Beauty pageants are hardly known for being political, or even politically correct: many feminists denounce them for perpetuating unrealistic body types for women and the notion that women should just aspire to be a pretty face. In recent years, pageants have moved beyond looks to also focus on contestants with leadership qualities; winners of the crown may also engage in raising awareness for a social issue, as is the case with the Miss Universe pageant. While the main focus of a beauty pageant is still going to be the contestants’ appearances, why can’t they also be used as a platform to discuss issues pertaining to women?

Beauty pageants are a great platform to address women’s issues. Although some people argued online that the public wouldn’t take the violence against women statistics seriously because they were brought up at a pageant, the fact remains that pageant contestants, although they may look and seem perfect onstage, are also real women who go through the same issues as everyone else. The idea for the Miss Universe Peru contestants came to the pageant organizers after they learned how many of the women had been raped or assaulted.

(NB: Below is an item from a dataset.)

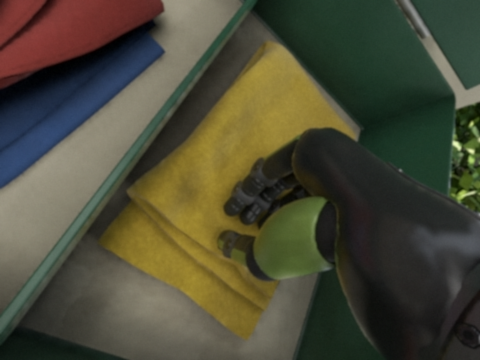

In countries such as Peru, Colombia and the Philippines, pageants have a huge following, while the Miss Universe contest captures the attention of the entire world. This following includes millions of impressionable young girls who would greatly benefit from hearing the women they admire or aspire to emulate discussing issues that may hit close to home.

In the end, the Miss Peru pageant sparked a discussion online about violence against women in the country. Later this month, the contestants plan to lead a march in the country’s capital, proving that beauty pageants can be more than just a celebration of women’s beauty. As society becomes more aware conscious of social issues, there is no reason why pageants cannot evolve and be used as platforms to spread awareness and change for women.